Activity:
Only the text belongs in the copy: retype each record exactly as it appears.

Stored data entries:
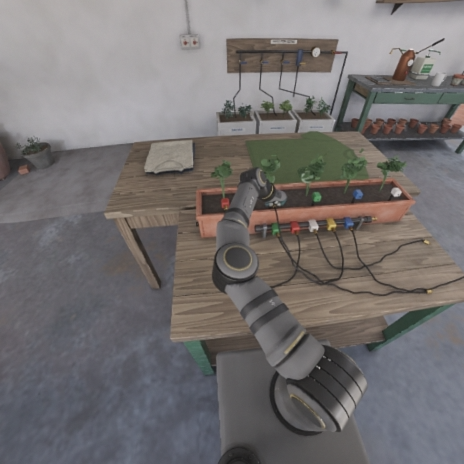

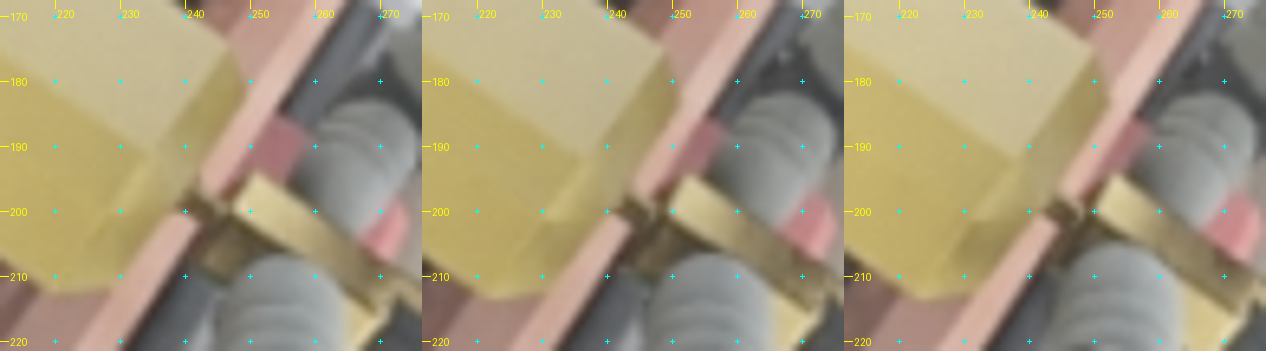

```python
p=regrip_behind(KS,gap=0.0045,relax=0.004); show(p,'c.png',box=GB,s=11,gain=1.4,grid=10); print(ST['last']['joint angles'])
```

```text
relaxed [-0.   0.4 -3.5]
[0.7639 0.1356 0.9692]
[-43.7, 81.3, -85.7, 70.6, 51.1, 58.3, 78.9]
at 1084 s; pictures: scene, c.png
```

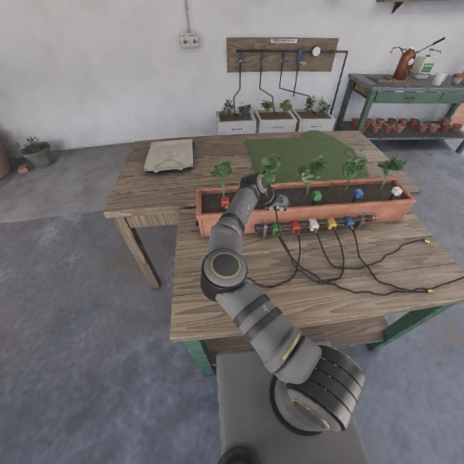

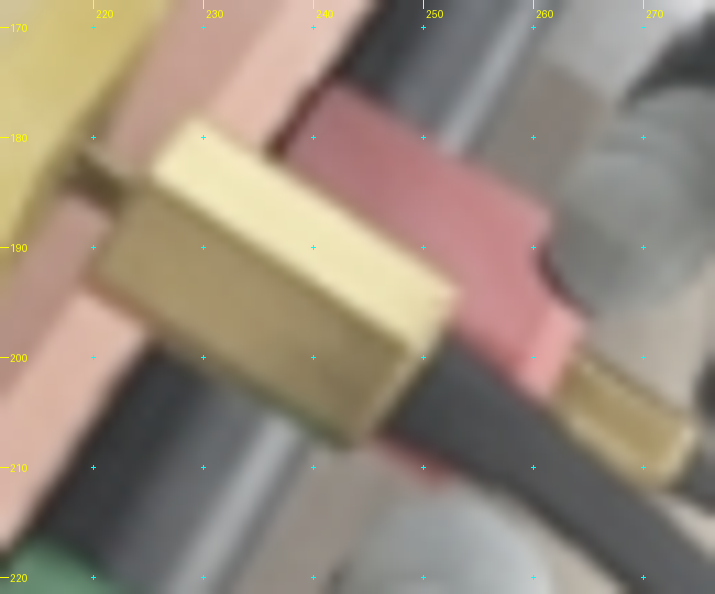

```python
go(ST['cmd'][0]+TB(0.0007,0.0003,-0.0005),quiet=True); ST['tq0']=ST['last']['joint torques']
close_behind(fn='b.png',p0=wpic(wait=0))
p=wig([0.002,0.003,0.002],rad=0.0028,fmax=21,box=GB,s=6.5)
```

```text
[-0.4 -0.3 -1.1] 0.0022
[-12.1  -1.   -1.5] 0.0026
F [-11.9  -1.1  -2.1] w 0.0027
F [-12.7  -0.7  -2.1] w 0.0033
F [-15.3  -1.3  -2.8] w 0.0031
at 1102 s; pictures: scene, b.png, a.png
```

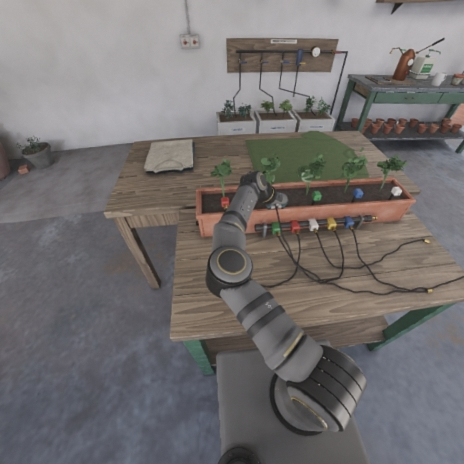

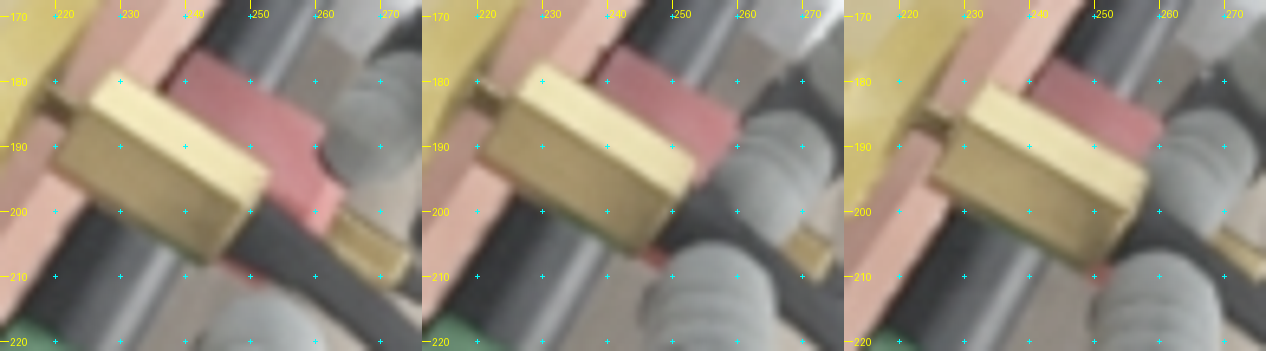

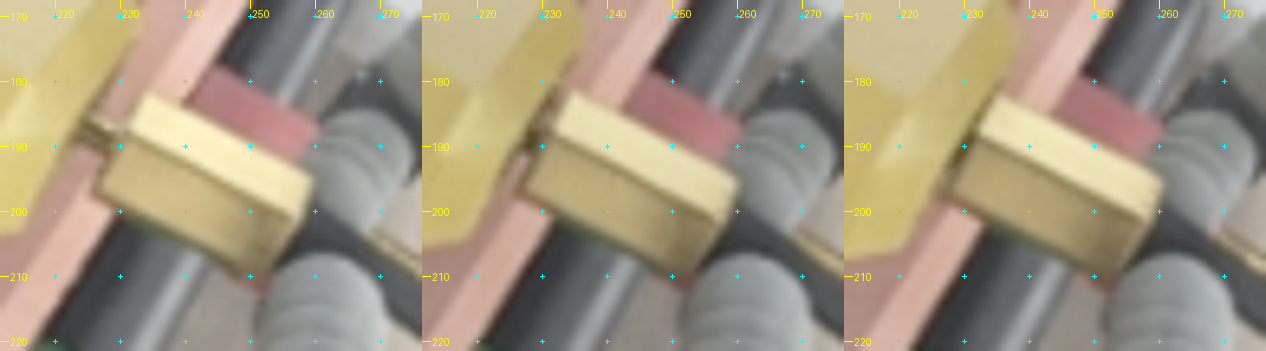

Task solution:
```python
p=regrip_behind(KS,gap=0.0045,relax=0.004); show(p,'c.png',box=GB,s=11,gain=1.4,grid=10); print(ST['last']['joint angles'])
```

```text
relaxed [-0.   0.4 -3.5]
[0.7639 0.1356 0.9692]
[-43.7, 81.3, -85.7, 70.6, 51.1, 58.3, 78.9]
at 1084 s; pictures: scene, c.png
```



```python
go(ST['cmd'][0]+TB(0.0007,0.0003,-0.0005),quiet=True); ST['tq0']=ST['last']['joint torques']
close_behind(fn='b.png',p0=wpic(wait=0))
p=wig([0.002,0.003,0.002],rad=0.0028,fmax=21,box=GB,s=6.5)
```

```text
[-0.4 -0.3 -1.1] 0.0022
[-12.1  -1.   -1.5] 0.0026
F [-11.9  -1.1  -2.1] w 0.0027
F [-12.7  -0.7  -2.1] w 0.0033
F [-15.3  -1.3  -2.8] w 0.0031
at 1102 s; pictures: scene, b.png, a.png
```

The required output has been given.